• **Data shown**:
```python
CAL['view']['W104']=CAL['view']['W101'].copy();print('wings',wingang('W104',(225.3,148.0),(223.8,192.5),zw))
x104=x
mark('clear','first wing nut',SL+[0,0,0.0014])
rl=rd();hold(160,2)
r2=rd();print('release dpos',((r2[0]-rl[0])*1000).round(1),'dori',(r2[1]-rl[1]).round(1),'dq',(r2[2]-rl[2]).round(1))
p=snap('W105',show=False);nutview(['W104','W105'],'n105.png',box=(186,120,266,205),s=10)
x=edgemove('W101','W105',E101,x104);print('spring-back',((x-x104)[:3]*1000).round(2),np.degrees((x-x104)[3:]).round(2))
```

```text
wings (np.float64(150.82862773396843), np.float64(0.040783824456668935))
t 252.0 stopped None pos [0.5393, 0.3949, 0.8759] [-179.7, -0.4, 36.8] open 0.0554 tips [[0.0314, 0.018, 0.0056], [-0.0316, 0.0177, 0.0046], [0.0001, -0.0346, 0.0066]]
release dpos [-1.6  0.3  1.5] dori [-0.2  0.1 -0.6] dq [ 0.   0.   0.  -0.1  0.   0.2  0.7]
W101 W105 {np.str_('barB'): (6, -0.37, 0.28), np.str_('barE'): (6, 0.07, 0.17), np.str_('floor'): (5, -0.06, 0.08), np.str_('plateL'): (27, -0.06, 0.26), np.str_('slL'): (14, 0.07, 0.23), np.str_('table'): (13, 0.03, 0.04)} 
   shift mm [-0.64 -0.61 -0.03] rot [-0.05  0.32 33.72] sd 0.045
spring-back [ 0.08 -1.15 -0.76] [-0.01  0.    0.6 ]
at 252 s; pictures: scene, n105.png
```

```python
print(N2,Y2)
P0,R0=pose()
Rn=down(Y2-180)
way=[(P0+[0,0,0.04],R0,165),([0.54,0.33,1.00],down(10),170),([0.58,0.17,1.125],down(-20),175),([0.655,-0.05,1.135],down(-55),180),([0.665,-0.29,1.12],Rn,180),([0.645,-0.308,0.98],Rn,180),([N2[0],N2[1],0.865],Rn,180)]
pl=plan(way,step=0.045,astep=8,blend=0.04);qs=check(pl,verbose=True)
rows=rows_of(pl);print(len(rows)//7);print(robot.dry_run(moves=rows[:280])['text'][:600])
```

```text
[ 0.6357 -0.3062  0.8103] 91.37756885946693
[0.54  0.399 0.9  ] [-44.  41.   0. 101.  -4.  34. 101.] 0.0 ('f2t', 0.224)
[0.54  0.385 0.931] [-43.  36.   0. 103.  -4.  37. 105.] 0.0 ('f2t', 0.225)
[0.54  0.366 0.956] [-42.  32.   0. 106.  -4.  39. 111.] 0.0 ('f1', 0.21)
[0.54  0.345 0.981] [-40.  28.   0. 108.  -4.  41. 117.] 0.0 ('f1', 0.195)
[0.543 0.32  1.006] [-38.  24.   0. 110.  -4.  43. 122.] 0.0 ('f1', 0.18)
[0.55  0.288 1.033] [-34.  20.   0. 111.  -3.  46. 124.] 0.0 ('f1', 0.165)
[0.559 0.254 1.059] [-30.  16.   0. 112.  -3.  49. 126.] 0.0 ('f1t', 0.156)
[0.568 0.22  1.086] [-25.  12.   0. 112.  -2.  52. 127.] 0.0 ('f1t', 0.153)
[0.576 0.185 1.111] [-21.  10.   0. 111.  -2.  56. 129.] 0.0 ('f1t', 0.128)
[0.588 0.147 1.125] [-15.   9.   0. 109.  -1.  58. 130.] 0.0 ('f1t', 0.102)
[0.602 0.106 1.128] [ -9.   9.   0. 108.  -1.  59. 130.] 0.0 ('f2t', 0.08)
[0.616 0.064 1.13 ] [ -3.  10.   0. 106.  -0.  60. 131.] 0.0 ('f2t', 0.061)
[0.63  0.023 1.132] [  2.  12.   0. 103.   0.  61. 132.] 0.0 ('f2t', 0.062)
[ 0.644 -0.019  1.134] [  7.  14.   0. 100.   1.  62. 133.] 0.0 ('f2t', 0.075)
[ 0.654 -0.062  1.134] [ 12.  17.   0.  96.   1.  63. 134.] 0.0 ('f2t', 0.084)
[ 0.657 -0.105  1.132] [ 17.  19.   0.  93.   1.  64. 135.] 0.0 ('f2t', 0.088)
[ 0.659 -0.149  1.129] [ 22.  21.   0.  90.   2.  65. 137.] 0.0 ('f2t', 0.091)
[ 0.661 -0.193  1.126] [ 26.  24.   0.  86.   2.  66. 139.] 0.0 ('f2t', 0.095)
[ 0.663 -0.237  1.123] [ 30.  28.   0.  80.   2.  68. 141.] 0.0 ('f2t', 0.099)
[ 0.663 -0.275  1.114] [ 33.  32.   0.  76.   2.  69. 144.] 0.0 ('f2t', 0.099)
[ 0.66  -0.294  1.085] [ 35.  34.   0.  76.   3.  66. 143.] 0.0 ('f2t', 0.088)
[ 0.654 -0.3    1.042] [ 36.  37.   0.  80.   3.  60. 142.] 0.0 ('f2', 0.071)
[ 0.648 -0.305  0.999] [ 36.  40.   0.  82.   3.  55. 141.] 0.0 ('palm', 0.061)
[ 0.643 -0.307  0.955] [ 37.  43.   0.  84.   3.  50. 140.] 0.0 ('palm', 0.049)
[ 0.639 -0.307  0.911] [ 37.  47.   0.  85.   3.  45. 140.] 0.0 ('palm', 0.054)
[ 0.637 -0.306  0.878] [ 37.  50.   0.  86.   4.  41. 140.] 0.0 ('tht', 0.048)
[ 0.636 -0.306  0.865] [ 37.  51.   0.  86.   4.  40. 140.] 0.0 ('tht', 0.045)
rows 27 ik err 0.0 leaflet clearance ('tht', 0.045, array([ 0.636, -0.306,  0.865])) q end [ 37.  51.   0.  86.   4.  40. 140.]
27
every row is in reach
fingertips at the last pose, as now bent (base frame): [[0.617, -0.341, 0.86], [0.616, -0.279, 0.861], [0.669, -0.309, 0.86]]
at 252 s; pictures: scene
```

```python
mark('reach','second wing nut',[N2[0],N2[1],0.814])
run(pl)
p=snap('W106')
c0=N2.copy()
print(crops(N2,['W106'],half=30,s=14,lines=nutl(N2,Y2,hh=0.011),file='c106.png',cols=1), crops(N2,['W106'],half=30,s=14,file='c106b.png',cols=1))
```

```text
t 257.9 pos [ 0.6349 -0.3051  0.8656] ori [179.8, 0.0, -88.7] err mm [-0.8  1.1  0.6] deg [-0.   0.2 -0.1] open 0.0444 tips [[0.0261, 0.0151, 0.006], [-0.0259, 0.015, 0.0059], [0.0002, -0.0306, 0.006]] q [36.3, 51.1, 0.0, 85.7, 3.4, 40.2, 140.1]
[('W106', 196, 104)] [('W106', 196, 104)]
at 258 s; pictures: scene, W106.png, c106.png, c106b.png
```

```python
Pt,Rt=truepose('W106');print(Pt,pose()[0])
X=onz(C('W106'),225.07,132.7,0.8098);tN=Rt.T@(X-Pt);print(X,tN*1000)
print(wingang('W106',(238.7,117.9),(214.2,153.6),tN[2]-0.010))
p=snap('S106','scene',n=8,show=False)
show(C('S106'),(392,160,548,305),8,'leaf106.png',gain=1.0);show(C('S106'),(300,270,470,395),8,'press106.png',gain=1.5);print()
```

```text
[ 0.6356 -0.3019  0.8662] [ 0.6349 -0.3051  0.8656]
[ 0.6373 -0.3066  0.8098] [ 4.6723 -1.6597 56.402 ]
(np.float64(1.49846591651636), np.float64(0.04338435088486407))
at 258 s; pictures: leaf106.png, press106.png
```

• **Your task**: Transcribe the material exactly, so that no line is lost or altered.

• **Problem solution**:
```python
CAL['view']['W104']=CAL['view']['W101'].copy();print('wings',wingang('W104',(225.3,148.0),(223.8,192.5),zw))
x104=x
mark('clear','first wing nut',SL+[0,0,0.0014])
rl=rd();hold(160,2)
r2=rd();print('release dpos',((r2[0]-rl[0])*1000).round(1),'dori',(r2[1]-rl[1]).round(1),'dq',(r2[2]-rl[2]).round(1))
p=snap('W105',show=False);nutview(['W104','W105'],'n105.png',box=(186,120,266,205),s=10)
x=edgemove('W101','W105',E101,x104);print('spring-back',((x-x104)[:3]*1000).round(2),np.degrees((x-x104)[3:]).round(2))
```

```text
wings (np.float64(150.82862773396843), np.float64(0.040783824456668935))
t 252.0 stopped None pos [0.5393, 0.3949, 0.8759] [-179.7, -0.4, 36.8] open 0.0554 tips [[0.0314, 0.018, 0.0056], [-0.0316, 0.0177, 0.0046], [0.0001, -0.0346, 0.0066]]
release dpos [-1.6  0.3  1.5] dori [-0.2  0.1 -0.6] dq [ 0.   0.   0.  -0.1  0.   0.2  0.7]
W101 W105 {np.str_('barB'): (6, -0.37, 0.28), np.str_('barE'): (6, 0.07, 0.17), np.str_('floor'): (5, -0.06, 0.08), np.str_('plateL'): (27, -0.06, 0.26), np.str_('slL'): (14, 0.07, 0.23), np.str_('table'): (13, 0.03, 0.04)} 
   shift mm [-0.64 -0.61 -0.03] rot [-0.05  0.32 33.72] sd 0.045
spring-back [ 0.08 -1.15 -0.76] [-0.01  0.    0.6 ]
at 252 s; pictures: scene, n105.png
```

```python
print(N2,Y2)
P0,R0=pose()
Rn=down(Y2-180)
way=[(P0+[0,0,0.04],R0,165),([0.54,0.33,1.00],down(10),170),([0.58,0.17,1.125],down(-20),175),([0.655,-0.05,1.135],down(-55),180),([0.665,-0.29,1.12],Rn,180),([0.645,-0.308,0.98],Rn,180),([N2[0],N2[1],0.865],Rn,180)]
pl=plan(way,step=0.045,astep=8,blend=0.04);qs=check(pl,verbose=True)
rows=rows_of(pl);print(len(rows)//7);print(robot.dry_run(moves=rows[:280])['text'][:600])
```

```text
[ 0.6357 -0.3062  0.8103] 91.37756885946693
[0.54  0.399 0.9  ] [-44.  41.   0. 101.  -4.  34. 101.] 0.0 ('f2t', 0.224)
[0.54  0.385 0.931] [-43.  36.   0. 103.  -4.  37. 105.] 0.0 ('f2t', 0.225)
[0.54  0.366 0.956] [-42.  32.   0. 106.  -4.  39. 111.] 0.0 ('f1', 0.21)
[0.54  0.345 0.981] [-40.  28.   0. 108.  -4.  41. 117.] 0.0 ('f1', 0.195)
[0.543 0.32  1.006] [-38.  24.   0. 110.  -4.  43. 122.] 0.0 ('f1', 0.18)
[0.55  0.288 1.033] [-34.  20.   0. 111.  -3.  46. 124.] 0.0 ('f1', 0.165)
[0.559 0.254 1.059] [-30.  16.   0. 112.  -3.  49. 126.] 0.0 ('f1t', 0.156)
[0.568 0.22  1.086] [-25.  12.   0. 112.  -2.  52. 127.] 0.0 ('f1t', 0.153)
[0.576 0.185 1.111] [-21.  10.   0. 111.  -2.  56. 129.] 0.0 ('f1t', 0.128)
[0.588 0.147 1.125] [-15.   9.   0. 109.  -1.  58. 130.] 0.0 ('f1t', 0.102)
[0.602 0.106 1.128] [ -9.   9.   0. 108.  -1.  59. 130.] 0.0 ('f2t', 0.08)
[0.616 0.064 1.13 ] [ -3.  10.   0. 106.  -0.  60. 131.] 0.0 ('f2t', 0.061)
[0.63  0.023 1.132] [  2.  12.   0. 103.   0.  61. 132.] 0.0 ('f2t', 0.062)
[ 0.644 -0.019  1.134] [  7.  14.   0. 100.   1.  62. 133.] 0.0 ('f2t', 0.075)
[ 0.654 -0.062  1.134] [ 12.  17.   0.  96.   1.  63. 134.] 0.0 ('f2t', 0.084)
[ 0.657 -0.105  1.132] [ 17.  19.   0.  93.   1.  64. 135.] 0.0 ('f2t', 0.088)
[ 0.659 -0.149  1.129] [ 22.  21.   0.  90.   2.  65. 137.] 0.0 ('f2t', 0.091)
[ 0.661 -0.193  1.126] [ 26.  24.   0.  86.   2.  66. 139.] 0.0 ('f2t', 0.095)
[ 0.663 -0.237  1.123] [ 30.  28.   0.  80.   2.  68. 141.] 0.0 ('f2t', 0.099)
[ 0.663 -0.275  1.114] [ 33.  32.   0.  76.   2.  69. 144.] 0.0 ('f2t', 0.099)
[ 0.66  -0.294  1.085] [ 35.  34.   0.  76.   3.  66. 143.] 0.0 ('f2t', 0.088)
[ 0.654 -0.3    1.042] [ 36.  37.   0.  80.   3.  60. 142.] 0.0 ('f2', 0.071)
[ 0.648 -0.305  0.999] [ 36.  40.   0.  82.   3.  55. 141.] 0.0 ('palm', 0.061)
[ 0.643 -0.307  0.955] [ 37.  43.   0.  84.   3.  50. 140.] 0.0 ('palm', 0.049)
[ 0.639 -0.307  0.911] [ 37.  47.   0.  85.   3.  45. 140.] 0.0 ('palm', 0.054)
[ 0.637 -0.306  0.878] [ 37.  50.   0.  86.   4.  41. 140.] 0.0 ('tht', 0.048)
[ 0.636 -0.306  0.865] [ 37.  51.   0.  86.   4.  40. 140.] 0.0 ('tht', 0.045)
rows 27 ik err 0.0 leaflet clearance ('tht', 0.045, array([ 0.636, -0.306,  0.865])) q end [ 37.  51.   0.  86.   4.  40. 140.]
27
every row is in reach
fingertips at the last pose, as now bent (base frame): [[0.617, -0.341, 0.86], [0.616, -0.279, 0.861], [0.669, -0.309, 0.86]]
at 252 s; pictures: scene
```

```python
mark('reach','second wing nut',[N2[0],N2[1],0.814])
run(pl)
p=snap('W106')
c0=N2.copy()
print(crops(N2,['W106'],half=30,s=14,lines=nutl(N2,Y2,hh=0.011),file='c106.png',cols=1), crops(N2,['W106'],half=30,s=14,file='c106b.png',cols=1))
```

```text
t 257.9 pos [ 0.6349 -0.3051  0.8656] ori [179.8, 0.0, -88.7] err mm [-0.8  1.1  0.6] deg [-0.   0.2 -0.1] open 0.0444 tips [[0.0261, 0.0151, 0.006], [-0.0259, 0.015, 0.0059], [0.0002, -0.0306, 0.006]] q [36.3, 51.1, 0.0, 85.7, 3.4, 40.2, 140.1]
[('W106', 196, 104)] [('W106', 196, 104)]
at 258 s; pictures: scene, W106.png, c106.png, c106b.png
```

```python
Pt,Rt=truepose('W106');print(Pt,pose()[0])
X=onz(C('W106'),225.07,132.7,0.8098);tN=Rt.T@(X-Pt);print(X,tN*1000)
print(wingang('W106',(238.7,117.9),(214.2,153.6),tN[2]-0.010))
p=snap('S106','scene',n=8,show=False)
show(C('S106'),(392,160,548,305),8,'leaf106.png',gain=1.0);show(C('S106'),(300,270,470,395),8,'press106.png',gain=1.5);print()
```

```text
[ 0.6356 -0.3019  0.8662] [ 0.6349 -0.3051  0.8656]
[ 0.6373 -0.3066  0.8098] [ 4.6723 -1.6597 56.402 ]
(np.float64(1.49846591651636), np.float64(0.04338435088486407))
at 258 s; pictures: leaf106.png, press106.png
```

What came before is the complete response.